The decision of the Court of Military Review is reversed. The record of trial is returned to the Judge Advocate General of the Army. The charges are ordered dismissed.

Judge FERGUSON concurs.

Winthrop’s Military Law and Precedents, 2d ed, 1920 Reprint, pages 941-981.






Dissenting Opinion

Quinn, Chief Judge

(dissenting):

In my opinion, there is no compelling or cogent reason to construe the phrase “time of war” as used in Article 2(10) of the Uniform Code differently from the construction we have accorded the same phrase in other Articles of the Code, such as Articles 43 and 85 (c). In fact, our disposition of the application for a Writ of Habeas Corpus in Latney v Ignatius, 17 USCMA 677 (1967), was predicated upon rejection of the petitioner’s contention that court-martial jurisdiction over civilians under Article 2(10) depended upon a specific declaration of war by Congress. In any event, if congressional participation is required to energize the phrase in regard to court-martial jurisdiction, sufficient congressional participation is present in connection with the Vietnam conflict to fulfill the requirement. United States v Anderson, 17 USCMA 588, 38 CMR 386 (1968); compare my dissent in United States v Ayers, 4 USCMA 220, 15 CMR 220 (1954).
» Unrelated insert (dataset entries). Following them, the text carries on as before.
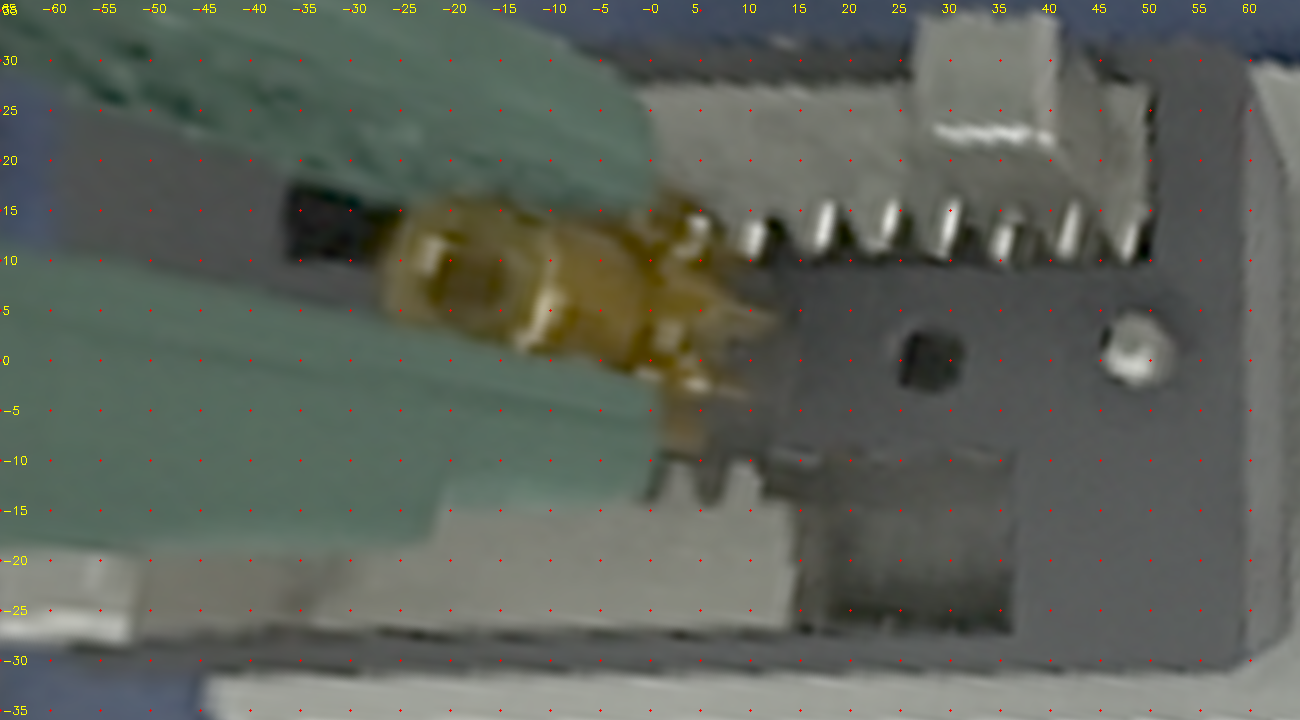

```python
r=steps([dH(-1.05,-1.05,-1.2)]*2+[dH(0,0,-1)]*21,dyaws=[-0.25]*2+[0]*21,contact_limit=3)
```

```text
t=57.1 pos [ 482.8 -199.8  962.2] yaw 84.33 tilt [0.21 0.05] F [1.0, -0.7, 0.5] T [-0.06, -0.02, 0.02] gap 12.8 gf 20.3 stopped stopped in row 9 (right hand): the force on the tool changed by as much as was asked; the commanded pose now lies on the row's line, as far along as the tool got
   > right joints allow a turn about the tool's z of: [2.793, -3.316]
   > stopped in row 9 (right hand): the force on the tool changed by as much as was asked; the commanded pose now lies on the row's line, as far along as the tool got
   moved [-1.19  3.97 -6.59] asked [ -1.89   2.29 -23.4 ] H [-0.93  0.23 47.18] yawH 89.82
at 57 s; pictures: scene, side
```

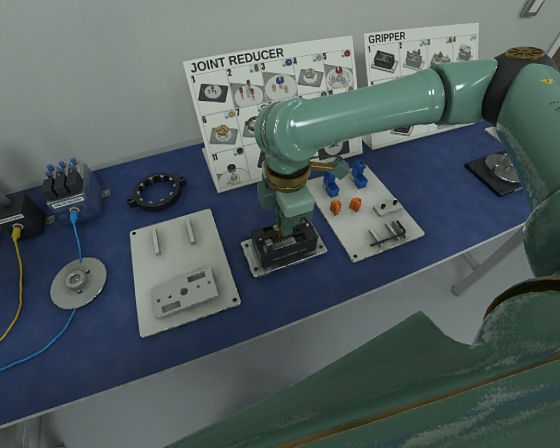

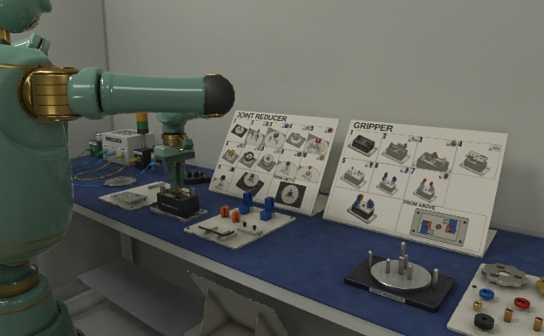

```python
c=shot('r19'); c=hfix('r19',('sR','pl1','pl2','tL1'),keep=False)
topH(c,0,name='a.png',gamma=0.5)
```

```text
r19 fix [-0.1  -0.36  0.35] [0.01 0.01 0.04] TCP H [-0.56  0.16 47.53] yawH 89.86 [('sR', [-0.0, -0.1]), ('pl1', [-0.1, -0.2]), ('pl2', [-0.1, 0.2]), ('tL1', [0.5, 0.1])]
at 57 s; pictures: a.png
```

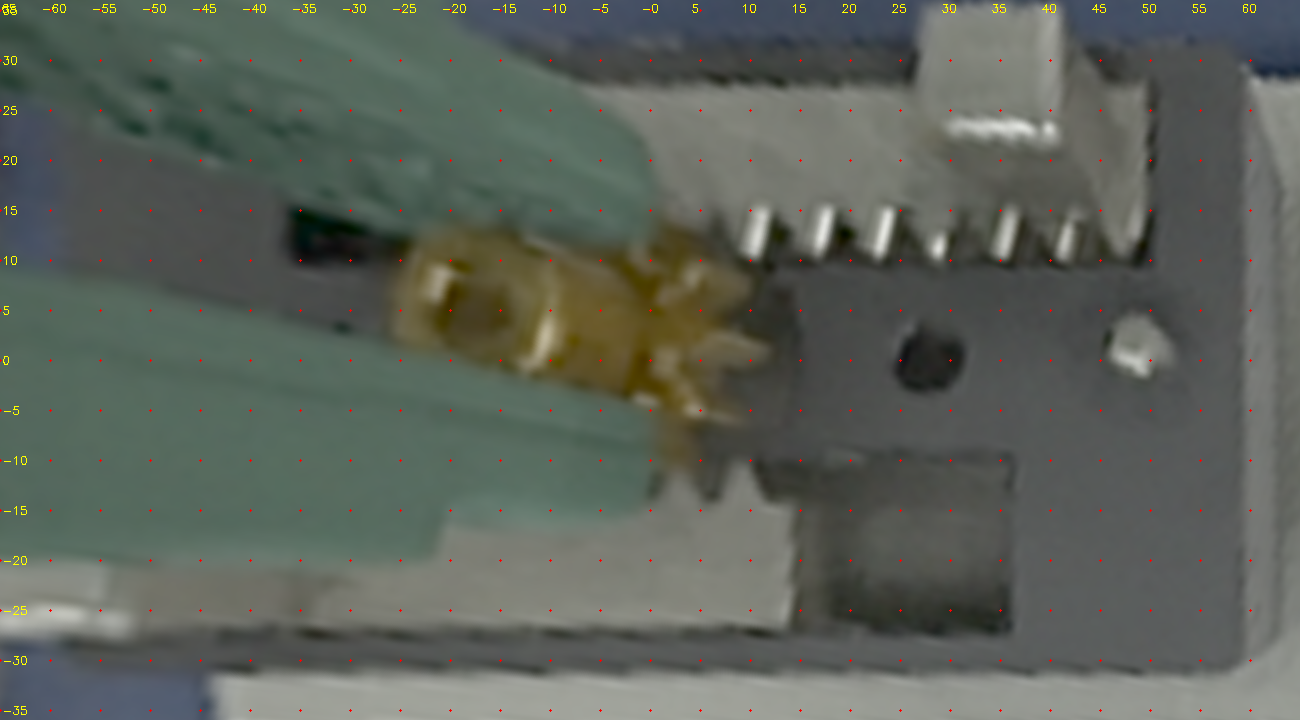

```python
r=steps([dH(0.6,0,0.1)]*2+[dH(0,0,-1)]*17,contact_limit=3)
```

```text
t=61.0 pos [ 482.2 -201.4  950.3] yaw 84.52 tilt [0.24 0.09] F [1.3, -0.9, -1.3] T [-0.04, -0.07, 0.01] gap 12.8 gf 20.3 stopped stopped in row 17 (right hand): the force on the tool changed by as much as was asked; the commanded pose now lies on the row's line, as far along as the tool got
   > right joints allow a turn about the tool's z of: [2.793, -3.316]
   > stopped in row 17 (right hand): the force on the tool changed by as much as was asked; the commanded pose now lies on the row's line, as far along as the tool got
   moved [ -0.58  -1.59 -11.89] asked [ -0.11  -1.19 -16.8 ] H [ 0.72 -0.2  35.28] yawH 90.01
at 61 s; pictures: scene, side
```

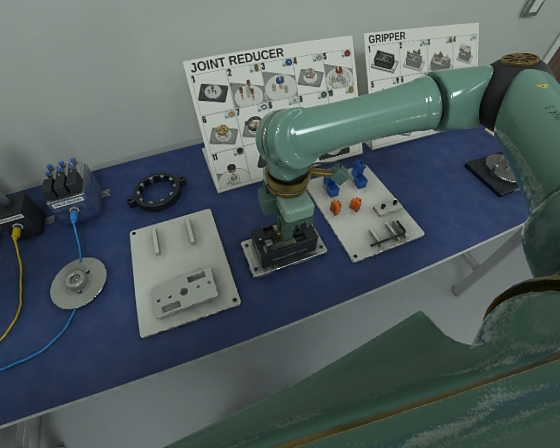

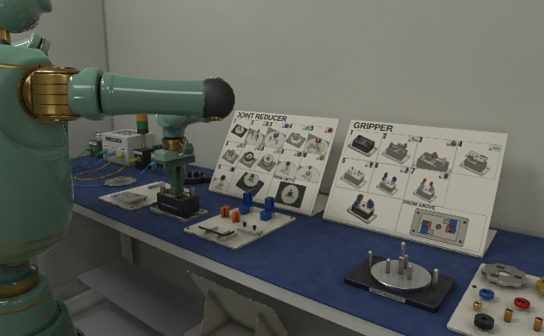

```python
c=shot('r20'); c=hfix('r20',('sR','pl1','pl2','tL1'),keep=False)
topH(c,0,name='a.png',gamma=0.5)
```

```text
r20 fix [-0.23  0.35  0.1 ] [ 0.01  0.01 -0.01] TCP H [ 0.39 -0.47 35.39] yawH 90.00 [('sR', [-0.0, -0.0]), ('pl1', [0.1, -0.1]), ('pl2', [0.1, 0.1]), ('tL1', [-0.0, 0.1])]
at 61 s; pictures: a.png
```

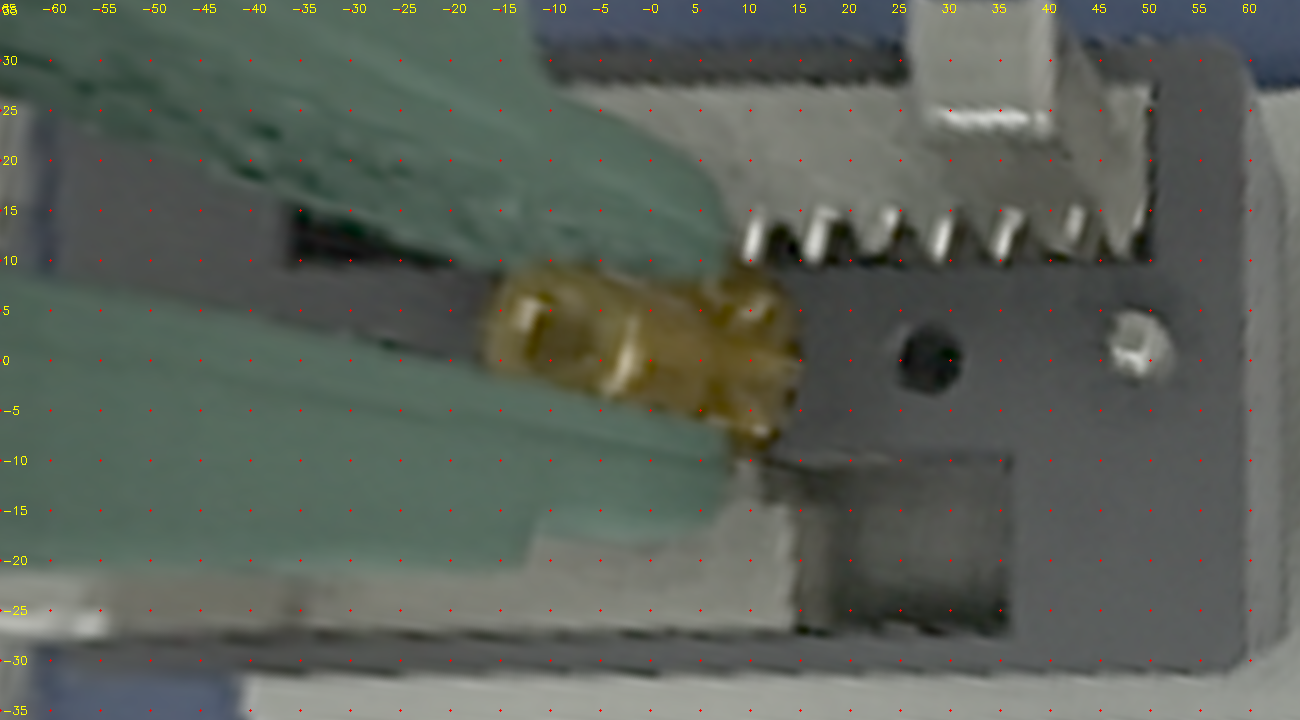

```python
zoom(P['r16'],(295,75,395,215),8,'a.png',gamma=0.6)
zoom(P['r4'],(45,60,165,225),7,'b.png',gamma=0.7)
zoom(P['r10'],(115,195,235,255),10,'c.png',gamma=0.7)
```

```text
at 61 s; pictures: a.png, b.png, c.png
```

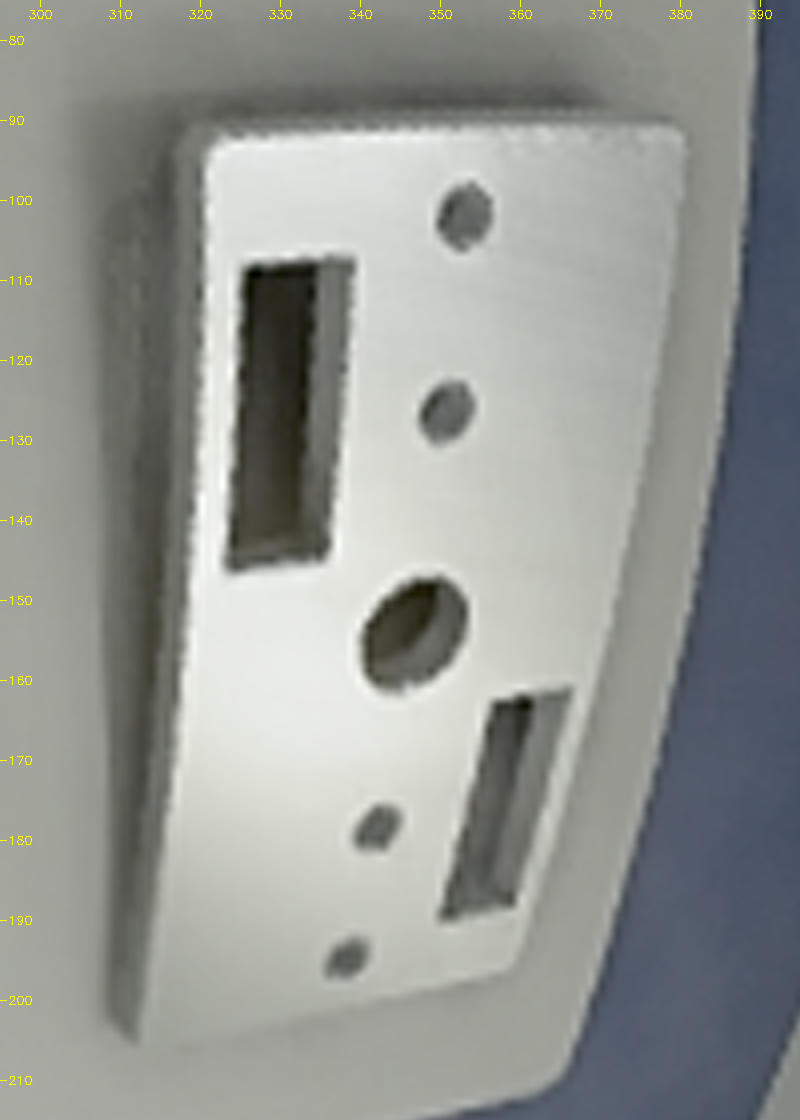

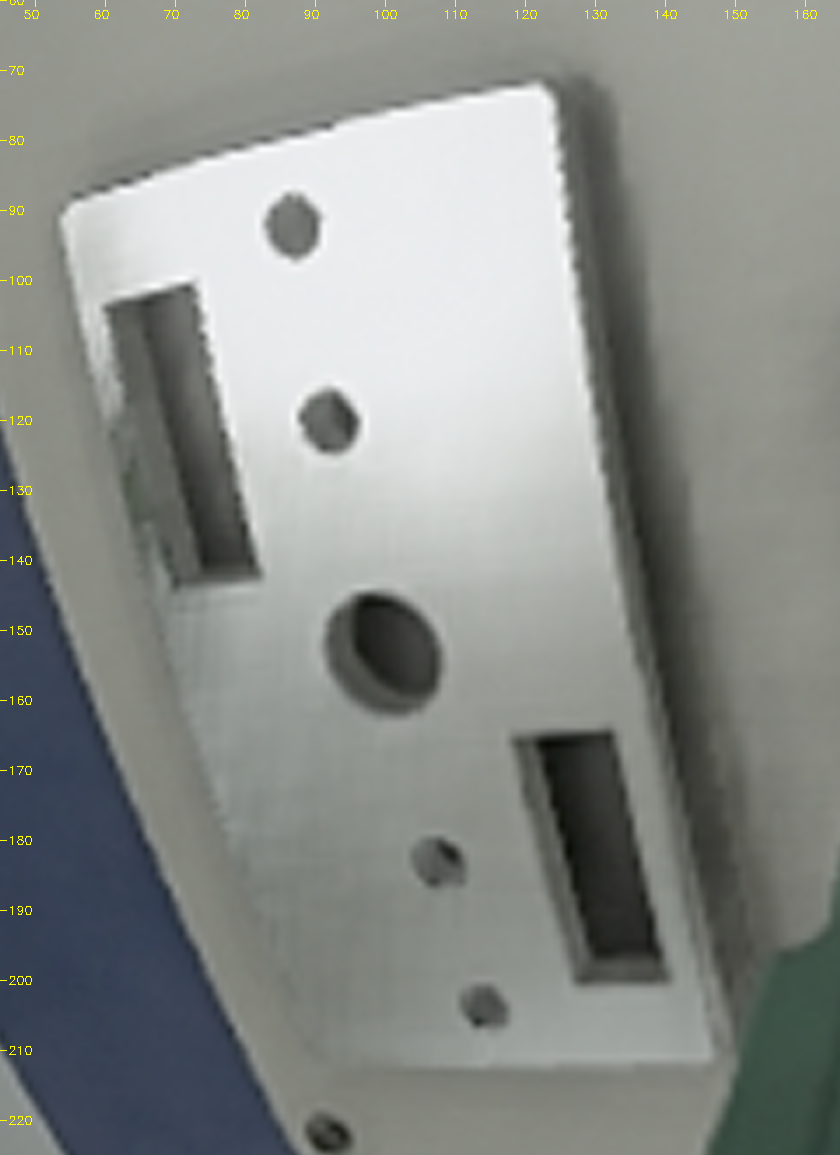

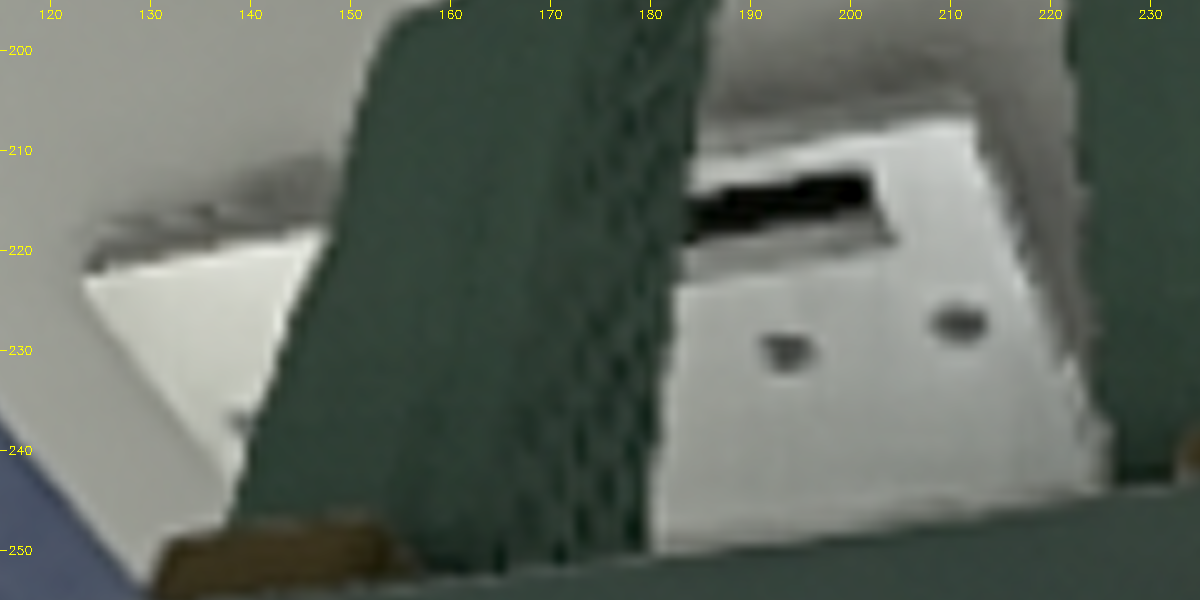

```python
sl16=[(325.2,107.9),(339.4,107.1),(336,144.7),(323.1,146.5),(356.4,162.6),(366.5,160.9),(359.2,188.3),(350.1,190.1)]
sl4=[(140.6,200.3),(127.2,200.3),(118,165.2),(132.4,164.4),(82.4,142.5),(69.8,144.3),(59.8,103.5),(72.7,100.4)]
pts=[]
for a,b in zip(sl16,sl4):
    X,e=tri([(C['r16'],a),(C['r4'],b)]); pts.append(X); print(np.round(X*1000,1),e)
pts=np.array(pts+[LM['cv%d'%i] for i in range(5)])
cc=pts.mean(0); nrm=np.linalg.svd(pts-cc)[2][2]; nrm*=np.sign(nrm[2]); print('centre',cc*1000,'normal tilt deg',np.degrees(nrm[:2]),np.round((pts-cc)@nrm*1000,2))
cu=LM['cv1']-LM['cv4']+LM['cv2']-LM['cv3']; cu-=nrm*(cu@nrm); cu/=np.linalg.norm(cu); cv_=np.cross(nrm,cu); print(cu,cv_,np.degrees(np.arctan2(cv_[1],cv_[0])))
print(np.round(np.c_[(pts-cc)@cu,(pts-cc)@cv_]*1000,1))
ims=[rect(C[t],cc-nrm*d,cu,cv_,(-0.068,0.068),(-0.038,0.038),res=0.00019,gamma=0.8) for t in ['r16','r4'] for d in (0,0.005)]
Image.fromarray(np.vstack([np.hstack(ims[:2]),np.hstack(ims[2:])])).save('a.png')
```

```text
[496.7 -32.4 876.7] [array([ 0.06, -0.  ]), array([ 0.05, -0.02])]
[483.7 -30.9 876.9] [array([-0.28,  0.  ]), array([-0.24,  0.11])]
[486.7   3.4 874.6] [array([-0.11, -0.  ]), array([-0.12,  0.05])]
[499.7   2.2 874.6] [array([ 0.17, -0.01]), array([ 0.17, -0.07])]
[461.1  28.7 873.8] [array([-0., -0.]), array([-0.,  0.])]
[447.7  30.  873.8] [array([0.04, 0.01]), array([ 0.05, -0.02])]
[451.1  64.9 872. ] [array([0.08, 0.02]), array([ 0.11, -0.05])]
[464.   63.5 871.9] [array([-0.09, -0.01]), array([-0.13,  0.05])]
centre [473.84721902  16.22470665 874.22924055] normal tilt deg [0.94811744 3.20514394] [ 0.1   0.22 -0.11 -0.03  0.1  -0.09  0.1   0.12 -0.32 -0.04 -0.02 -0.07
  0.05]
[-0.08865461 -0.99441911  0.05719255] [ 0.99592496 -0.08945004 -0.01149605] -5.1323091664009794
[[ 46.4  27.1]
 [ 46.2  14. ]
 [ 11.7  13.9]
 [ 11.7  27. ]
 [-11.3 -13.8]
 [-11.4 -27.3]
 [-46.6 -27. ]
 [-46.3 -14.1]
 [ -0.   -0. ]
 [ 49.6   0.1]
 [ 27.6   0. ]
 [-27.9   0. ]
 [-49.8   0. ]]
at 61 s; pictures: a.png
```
Although there is some language in the opinion of the United States Court of Appeals for the District of Columbia in Latney v Ignatius, 416 F2d 821 (CA DC Cir) (1969), which appears to argue against jurisdiction in a case such as this, I agree with the Court of Military Review below that the decision was predicated on the absence of facts to show a sufficient connection between the accused and the armed forces. The facts in this case establish the requisite connection. A Federal district court in Kansas has denied the accused habeas corpus relief. In my view, that decision was correct, and the facts in this case support court-martial jurisdiction under Article 2(10) of the Uniform Code.

I would affirm the decision of the Court of Military Review.